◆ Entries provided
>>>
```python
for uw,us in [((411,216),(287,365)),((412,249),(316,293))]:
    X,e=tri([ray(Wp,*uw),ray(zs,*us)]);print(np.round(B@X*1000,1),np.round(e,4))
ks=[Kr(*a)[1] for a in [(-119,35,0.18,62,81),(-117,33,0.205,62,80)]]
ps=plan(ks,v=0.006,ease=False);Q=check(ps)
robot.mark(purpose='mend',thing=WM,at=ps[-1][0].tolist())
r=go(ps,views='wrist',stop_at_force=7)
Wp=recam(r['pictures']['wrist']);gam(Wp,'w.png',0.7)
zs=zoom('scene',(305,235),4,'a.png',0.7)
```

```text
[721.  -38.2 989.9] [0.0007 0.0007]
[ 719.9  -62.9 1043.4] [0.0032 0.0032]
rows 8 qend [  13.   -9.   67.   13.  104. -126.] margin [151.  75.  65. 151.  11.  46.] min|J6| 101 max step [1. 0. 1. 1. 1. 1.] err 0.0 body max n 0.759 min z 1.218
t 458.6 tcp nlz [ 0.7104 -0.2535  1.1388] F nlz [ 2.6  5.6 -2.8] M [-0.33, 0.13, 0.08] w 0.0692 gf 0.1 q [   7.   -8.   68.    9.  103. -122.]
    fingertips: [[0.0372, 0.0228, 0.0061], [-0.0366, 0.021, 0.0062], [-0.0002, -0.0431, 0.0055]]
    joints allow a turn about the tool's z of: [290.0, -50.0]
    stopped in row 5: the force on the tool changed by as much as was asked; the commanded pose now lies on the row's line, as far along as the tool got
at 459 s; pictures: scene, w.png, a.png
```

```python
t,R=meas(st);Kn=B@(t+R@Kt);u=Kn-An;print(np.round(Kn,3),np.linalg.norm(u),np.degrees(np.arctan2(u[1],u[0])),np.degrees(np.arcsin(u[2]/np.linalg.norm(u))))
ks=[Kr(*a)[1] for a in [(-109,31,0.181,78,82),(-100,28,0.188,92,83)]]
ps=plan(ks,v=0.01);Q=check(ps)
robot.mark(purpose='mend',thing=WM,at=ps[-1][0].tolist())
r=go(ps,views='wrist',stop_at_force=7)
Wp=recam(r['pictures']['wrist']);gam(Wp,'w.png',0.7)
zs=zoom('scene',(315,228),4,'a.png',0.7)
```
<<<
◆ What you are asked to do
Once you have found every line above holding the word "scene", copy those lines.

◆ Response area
zs=zoom('scene',(305,235),4,'a.png',0.7)
at 459 s; pictures: scene, w.png, a.png
zs=zoom('scene',(315,228),4,'a.png',0.7)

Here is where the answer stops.